Теперь во время предварительного следствия все раскрывалось с катастрофической быстротой, словно снежный ком катился под гору. И Мамедова даже не насторожила эта неестественная быстрота. Он был напуган, страшно напуган. И думал об одном: как бы выпутаться из всей этой истории с наименьшими для себя жертвами. Судьба Рубцовой была ему в сущности совершенно безразлична. Тем более, что факты, доказывающие справедливость возведенного на нее обвинения, наслаивались один на другой.
Фотография, где была снята Рубцова с двумя англичанами. Один из них, правда, оказался прогрессивным журналистом, но второй — одним из подручных небезызвестного Локкарта. Этот изрядно пожелтевший фотодокумент был найден в бумагах Рубцовой. И, взглянув на него, Мамедов уже не сомневался, что эта женщина действительно шпионка. И очень опытная, раз столько лет оставалась нераскрытой. И опять не задумался Мамедов над тем, что опытная разведчица не стала бы у себя хранить уличающий ее документ.
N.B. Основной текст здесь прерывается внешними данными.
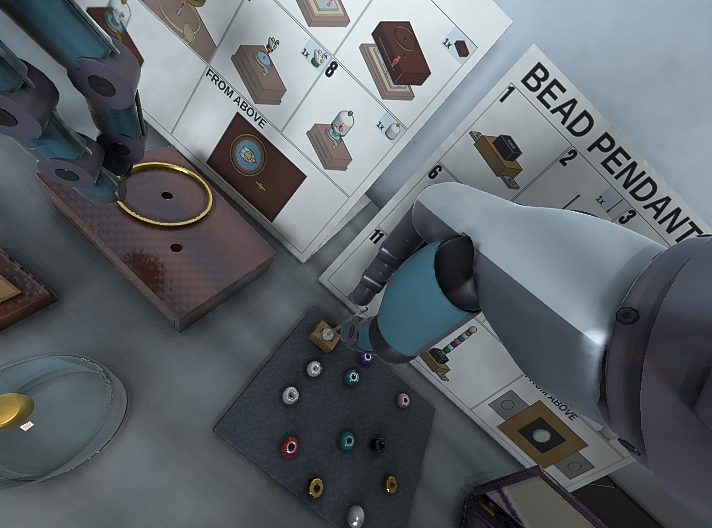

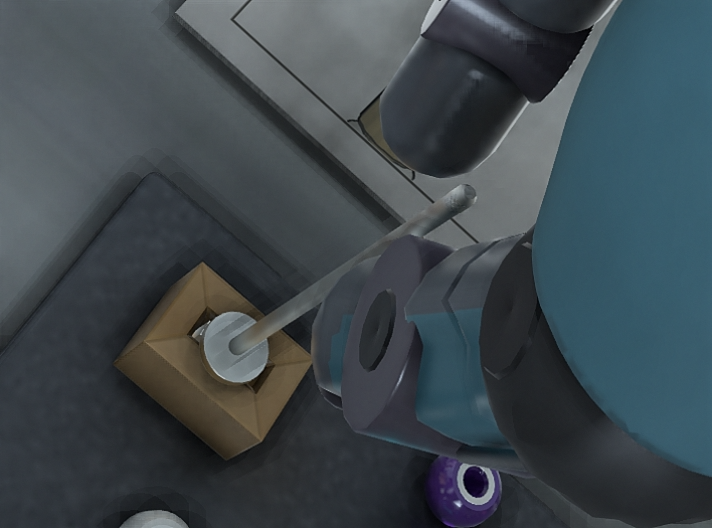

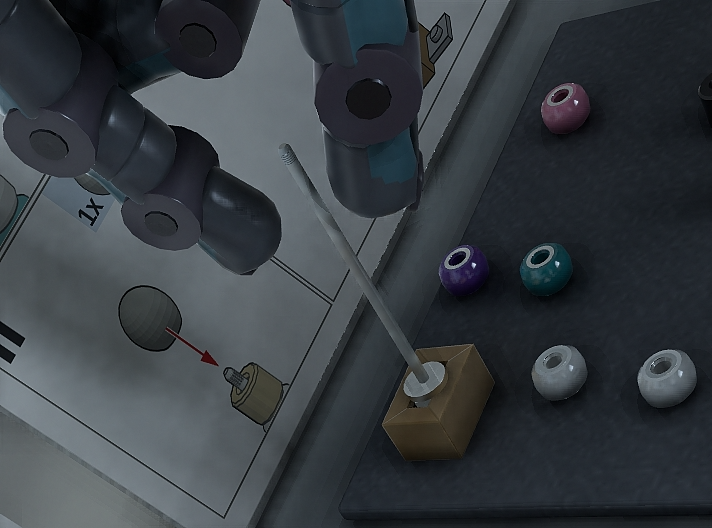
Важные показания дал Бекбулаев. Он сказал, что, во-первых, она часто слушала передачи на иностранном языке. Как-то его, Бекбулаева, жена зашла к Рубцовой за чем-то вечером и успела услышать несколько фраз, возможно, по-английски. Рубцова растерялась и тотчас же приемник выключила. Раза два и сам Бекбулаев слышал, что Рубцова слушает заграницу. И, кто знает, может быть, она ловила станцию, которая передавала ей какие-то зашифрованные инструкции. Правда, никаких передатчиков в конфискованном приемнике не оказалось, но это еще ни о чем не говорит.
А потом был вызван один из сослуживцев Рубцовой — преподаватель черчения Бельский. Он сказал, что она вела в школе антисоветские разговоры и года два назад, возмущаясь арестом врага народа, который, кстати, был другом ее мужа, прямо говорила, что это террористический акт.
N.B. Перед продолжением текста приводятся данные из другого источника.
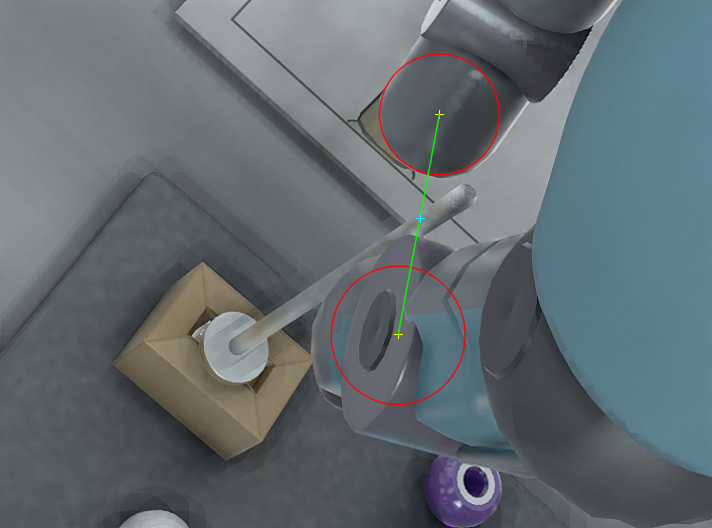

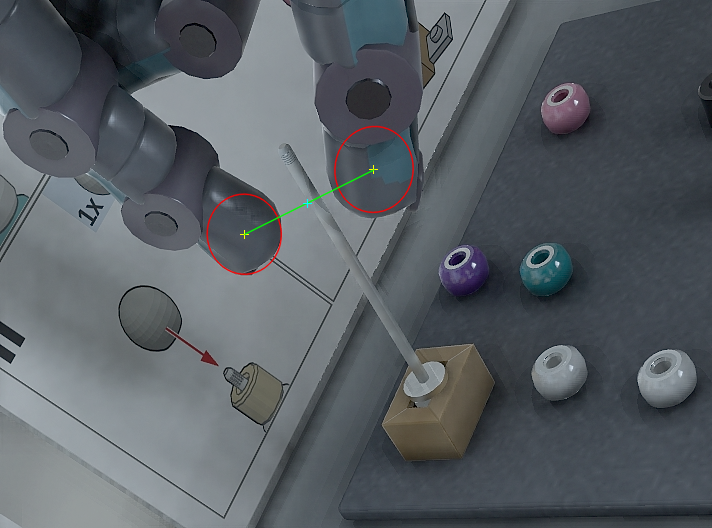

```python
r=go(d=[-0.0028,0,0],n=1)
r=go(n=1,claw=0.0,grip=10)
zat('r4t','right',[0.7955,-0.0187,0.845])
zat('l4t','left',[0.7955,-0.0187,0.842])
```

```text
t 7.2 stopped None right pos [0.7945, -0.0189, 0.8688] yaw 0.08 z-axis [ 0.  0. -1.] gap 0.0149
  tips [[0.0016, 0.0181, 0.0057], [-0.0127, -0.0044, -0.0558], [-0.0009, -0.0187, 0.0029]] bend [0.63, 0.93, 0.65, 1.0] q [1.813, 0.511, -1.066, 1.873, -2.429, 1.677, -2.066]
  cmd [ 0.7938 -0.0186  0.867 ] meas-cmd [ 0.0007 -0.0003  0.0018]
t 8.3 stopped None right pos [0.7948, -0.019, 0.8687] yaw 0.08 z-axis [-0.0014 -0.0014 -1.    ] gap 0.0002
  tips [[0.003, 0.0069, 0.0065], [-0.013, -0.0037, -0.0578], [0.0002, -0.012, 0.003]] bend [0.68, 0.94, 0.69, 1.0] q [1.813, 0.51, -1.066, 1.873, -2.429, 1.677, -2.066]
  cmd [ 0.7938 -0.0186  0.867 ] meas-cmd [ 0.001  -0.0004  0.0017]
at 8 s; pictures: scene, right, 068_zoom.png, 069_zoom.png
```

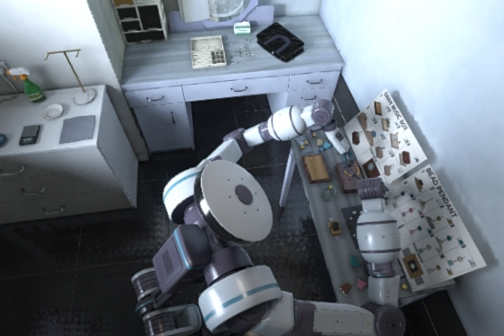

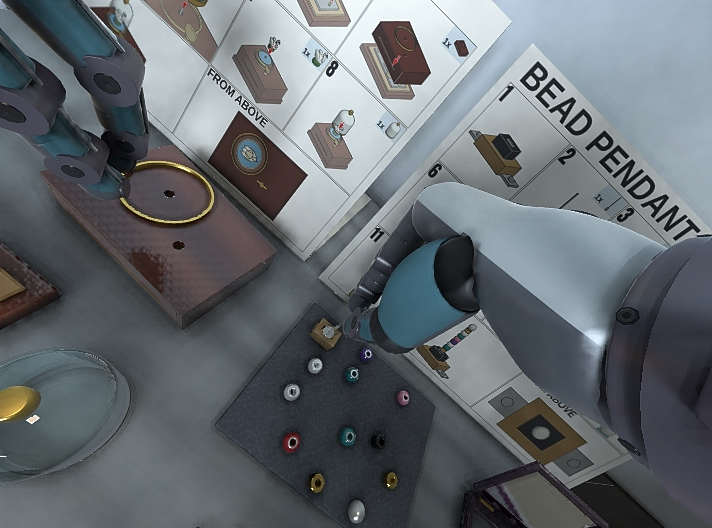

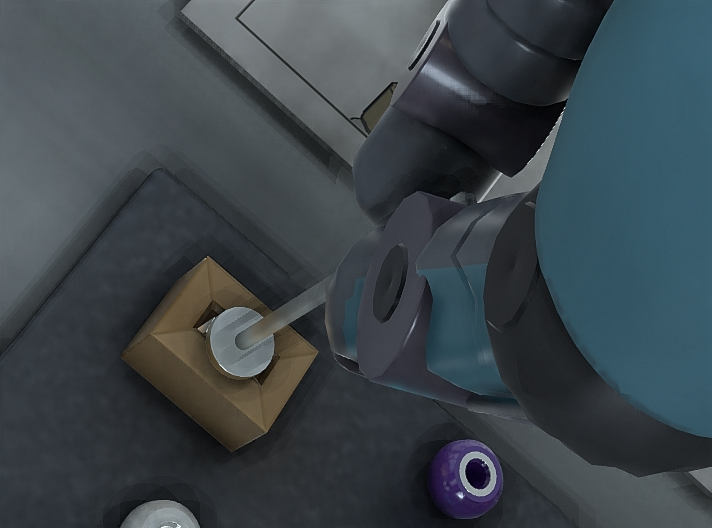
И, наконец, показания бухгалтера Мультина. Он знал, оказывается, Рубцову очень давно. Встречался с ней в Приморске еще в двадцатом году. Он тоже был оставлен на подпольной работе. Мультин прямо заявил, что Рубцова уже тогда была связана с иностранной разведкой. Ее часто можно было видеть в обществе английских и французских офицеров, и освобождением мужа она обязана только тем услугам, которые оказывала «союзникам». А налет на тюрьму — просто инсценировка, одна видимость, так как англичане не хотели расконспирировать своего агента.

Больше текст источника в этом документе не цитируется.